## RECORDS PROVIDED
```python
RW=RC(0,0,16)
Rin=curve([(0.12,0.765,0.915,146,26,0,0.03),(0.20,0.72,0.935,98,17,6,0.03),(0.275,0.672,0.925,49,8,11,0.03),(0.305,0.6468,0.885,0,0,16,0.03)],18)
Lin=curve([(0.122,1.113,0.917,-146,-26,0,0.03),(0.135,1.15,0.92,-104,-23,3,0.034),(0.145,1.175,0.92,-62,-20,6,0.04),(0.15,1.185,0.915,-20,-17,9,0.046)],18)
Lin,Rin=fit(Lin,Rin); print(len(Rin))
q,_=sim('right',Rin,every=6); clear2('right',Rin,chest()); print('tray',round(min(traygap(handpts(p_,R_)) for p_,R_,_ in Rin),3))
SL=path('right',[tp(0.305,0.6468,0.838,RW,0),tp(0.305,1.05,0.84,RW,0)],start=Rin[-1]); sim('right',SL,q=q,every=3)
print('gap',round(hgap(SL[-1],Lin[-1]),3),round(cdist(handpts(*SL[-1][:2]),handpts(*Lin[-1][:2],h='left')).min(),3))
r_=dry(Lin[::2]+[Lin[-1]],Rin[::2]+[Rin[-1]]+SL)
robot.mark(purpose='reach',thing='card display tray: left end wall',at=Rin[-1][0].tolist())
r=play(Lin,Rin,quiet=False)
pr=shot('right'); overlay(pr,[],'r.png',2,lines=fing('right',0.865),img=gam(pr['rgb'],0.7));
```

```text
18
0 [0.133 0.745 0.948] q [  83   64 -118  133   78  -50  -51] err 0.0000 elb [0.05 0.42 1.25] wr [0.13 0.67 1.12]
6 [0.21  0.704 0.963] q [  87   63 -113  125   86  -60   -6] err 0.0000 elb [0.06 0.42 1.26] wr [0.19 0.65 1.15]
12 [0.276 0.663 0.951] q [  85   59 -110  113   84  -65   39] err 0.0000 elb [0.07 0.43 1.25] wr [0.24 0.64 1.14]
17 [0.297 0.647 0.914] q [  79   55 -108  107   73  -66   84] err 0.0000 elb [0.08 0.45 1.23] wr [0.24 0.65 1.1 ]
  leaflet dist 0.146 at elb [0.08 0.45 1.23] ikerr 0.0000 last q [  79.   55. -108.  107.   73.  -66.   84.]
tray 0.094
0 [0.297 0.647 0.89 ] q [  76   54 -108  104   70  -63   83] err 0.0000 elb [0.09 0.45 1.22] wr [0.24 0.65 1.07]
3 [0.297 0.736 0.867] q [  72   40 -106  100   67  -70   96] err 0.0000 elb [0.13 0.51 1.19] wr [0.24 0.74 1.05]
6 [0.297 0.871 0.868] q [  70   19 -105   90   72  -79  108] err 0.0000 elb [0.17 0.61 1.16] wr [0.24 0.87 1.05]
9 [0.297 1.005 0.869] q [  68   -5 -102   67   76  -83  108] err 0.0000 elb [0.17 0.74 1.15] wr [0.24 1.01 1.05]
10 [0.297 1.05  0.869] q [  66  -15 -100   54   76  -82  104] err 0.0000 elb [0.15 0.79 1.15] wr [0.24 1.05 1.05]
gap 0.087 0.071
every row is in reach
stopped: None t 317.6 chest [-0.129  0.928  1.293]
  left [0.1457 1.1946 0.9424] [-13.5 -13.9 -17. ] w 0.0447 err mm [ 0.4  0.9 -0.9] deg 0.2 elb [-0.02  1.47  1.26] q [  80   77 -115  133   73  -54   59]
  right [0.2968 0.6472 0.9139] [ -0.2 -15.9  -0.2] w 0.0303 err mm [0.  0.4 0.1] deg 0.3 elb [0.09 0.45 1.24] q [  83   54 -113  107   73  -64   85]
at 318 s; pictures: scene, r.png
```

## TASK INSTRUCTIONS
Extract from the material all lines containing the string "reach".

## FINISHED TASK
robot.mark(purpose='reach',thing='card display tray: left end wall',at=Rin[-1][0].tolist())
every row is in reach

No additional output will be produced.